No this story was a rare outdoor potluck. For whatever reason, the organizers decided not only to
have it outdoors, but to have it under the trees on the far side of the parking lot. The food line, of course, would still be inside. This meant that we'd fill up our plates, walk 50 feet across blacktop, and find a seat at a long table outside. Oh, and try not to dump anything on the way or spill any one's milk when you tried to scoot your chair closer to the table over rocky, uneven, tree shaded ground.
The oldest I could possibly have been at this even was 9. It was the first time my parents didn't demand that I go through the line or sit with them. I was drunk with freedom.
I loaded up my plate like I generally did. But, upon reaching the end of the table where the desserts were, I noted that my most favorite dessert of all EVER, the smooshy blueberry graham cracker thing, was there....and it was going fast. Typically, potluck protocol says you eat the meal then you go back for dessert...but people who hadn't piled their plates the seven layer salad and six kinds of hot dish casserole were taking it, and I was not about to miss out on this!
My plan was to race to the table, set down my plate, announce loudly that I'd forgotten a fork (the only reason someone who already had food was allowed to go back to the table before everyone else had gone through, grab a piece of the dessert on a dessert plate, and come back to my seat. My parents would be occupied with my brother and all the other church people, they'd never notice.
The first couple steps of my plan worked well. Bonus, I found a seat as close to the building as possible, and it just happened to be next to my best friend, so it didn't look odd that I sat there with her. I went back into the church to get my dessert and I was excited to note that I was alone...no one else was there to tell me not to take the dessert.
There was one piece left. One beautiful, glorious, smooshy, blueberry filled piece.
I reached for a small plate.
There were none.
Not a one.
In fact, there were no bowls, nothing. All of the paper plates were being used. What was I going to do? How was I going to get that dessert to my plate outside, fifty feet away?
I would carry it.
In my hand.
I got it loaded on the flat of my hand just fine. However, it was a warm Michigan day...and in Michigan warm usually also meant humid. By the time I'd crossed the parking lot, the dessert was no longer a piece, it was really more of sauce I managed to set atop the rest of my food. I looked around for a napkin to wipe off my hands.
Guess what?
I had actually forgotten a napkin.
So there I was, dessert oozing like a thick lava across a fully loaded plate of now cold and congealing hot dishes. My hand was blue and gooey. And I had no napkin and, IRONICALLY, no fork.

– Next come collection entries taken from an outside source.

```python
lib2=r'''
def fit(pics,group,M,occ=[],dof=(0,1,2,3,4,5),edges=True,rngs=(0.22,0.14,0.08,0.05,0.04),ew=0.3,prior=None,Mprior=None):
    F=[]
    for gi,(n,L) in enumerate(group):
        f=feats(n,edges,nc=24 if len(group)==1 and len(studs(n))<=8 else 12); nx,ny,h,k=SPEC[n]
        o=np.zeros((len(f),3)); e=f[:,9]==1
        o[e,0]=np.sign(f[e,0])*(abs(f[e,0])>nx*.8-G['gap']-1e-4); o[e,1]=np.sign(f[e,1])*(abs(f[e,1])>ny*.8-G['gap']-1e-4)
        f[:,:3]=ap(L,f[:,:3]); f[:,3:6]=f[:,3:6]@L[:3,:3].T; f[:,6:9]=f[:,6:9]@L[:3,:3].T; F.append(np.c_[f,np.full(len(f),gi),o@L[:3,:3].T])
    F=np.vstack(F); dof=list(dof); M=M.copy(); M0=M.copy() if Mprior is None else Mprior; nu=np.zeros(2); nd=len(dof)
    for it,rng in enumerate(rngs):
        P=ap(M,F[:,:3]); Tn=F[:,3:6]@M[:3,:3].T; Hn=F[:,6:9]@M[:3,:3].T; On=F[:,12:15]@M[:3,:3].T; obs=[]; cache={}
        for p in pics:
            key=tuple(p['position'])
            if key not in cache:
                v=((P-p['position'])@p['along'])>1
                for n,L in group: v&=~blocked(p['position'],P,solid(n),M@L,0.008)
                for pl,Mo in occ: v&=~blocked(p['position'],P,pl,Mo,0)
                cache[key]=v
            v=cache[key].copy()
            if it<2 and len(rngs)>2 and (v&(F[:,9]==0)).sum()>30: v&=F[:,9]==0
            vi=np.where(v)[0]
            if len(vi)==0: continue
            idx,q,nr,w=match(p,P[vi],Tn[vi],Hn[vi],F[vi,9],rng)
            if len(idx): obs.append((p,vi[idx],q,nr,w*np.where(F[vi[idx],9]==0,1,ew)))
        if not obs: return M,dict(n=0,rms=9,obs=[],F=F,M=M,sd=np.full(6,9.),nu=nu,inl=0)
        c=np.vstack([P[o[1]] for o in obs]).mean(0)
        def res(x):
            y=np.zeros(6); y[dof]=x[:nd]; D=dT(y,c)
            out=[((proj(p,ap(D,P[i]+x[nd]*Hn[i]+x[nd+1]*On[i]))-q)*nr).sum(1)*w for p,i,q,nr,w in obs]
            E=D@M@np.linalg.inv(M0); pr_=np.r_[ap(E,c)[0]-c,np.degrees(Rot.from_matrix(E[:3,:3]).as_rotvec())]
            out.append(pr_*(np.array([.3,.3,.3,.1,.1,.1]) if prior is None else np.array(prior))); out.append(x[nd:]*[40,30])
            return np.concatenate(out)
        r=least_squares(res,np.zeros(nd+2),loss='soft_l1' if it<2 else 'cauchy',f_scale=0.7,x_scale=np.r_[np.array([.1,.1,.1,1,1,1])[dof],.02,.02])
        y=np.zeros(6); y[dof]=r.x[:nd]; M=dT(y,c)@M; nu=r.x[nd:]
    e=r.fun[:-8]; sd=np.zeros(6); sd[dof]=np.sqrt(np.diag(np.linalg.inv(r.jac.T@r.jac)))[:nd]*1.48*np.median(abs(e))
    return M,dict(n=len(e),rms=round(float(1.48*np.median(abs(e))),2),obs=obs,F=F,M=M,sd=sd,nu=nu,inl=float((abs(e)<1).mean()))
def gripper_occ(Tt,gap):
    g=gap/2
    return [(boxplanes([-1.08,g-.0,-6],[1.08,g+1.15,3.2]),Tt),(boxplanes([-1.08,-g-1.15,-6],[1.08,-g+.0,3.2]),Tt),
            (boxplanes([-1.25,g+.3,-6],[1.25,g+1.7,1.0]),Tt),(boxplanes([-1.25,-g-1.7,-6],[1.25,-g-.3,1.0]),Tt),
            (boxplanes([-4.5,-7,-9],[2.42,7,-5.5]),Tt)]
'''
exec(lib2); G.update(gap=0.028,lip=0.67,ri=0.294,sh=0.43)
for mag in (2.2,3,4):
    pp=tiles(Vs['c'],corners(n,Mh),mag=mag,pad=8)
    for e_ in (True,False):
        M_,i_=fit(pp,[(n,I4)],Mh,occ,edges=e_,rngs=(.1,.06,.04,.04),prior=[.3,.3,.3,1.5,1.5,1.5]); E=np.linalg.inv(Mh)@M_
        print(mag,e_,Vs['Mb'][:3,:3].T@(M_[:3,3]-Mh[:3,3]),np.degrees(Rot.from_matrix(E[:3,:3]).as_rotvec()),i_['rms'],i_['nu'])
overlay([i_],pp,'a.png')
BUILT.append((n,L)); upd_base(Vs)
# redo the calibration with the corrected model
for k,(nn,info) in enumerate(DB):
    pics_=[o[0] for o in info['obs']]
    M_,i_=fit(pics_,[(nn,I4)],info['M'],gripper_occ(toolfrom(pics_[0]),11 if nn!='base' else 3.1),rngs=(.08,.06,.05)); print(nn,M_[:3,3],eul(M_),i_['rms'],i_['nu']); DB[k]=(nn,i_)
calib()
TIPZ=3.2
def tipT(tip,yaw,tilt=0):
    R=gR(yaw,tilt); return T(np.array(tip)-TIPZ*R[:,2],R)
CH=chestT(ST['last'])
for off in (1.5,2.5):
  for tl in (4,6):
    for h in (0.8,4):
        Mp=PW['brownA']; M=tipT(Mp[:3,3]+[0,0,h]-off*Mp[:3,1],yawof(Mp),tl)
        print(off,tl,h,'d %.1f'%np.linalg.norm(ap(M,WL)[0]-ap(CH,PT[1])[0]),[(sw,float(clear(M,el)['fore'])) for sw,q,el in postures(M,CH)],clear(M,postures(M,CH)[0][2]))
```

It was a this moment that my best friend's mother, a lovely woman who had a very loud voice, said, "Boy I'm glad I don't have to eat that plate of food." And then she saw me standing there, blue handed, and she said, loud enough for pretty much everyone to hear, "OH GROSS!"
My parents have sort of a sixth sense about certain things...and they know when someone raised their voice at a church function, there was a good chance one of their kids was involved.
I don't exactly remember what my punishment was, although knowing my mother, it involved no TV for a week. (As you all know the worst trouble you're going to get into is when you embarrass your parents in front of relatives or church people.) I do remember my father directing me to pick up my plate and follow him into the church where we discarded the mess and I was left getting a second plate made up of stuff that hadn't been eaten already. If I recall correctly I ate green jello with carrots and raisins in it and several pickles.
And I'm pretty sure I had a piece of my mom's apple cake.
So yes, today while everyone else was remembering 75 years at church, I was remembering that day in Michigan, some 40 years ago.
And now I want blueberry pie filling.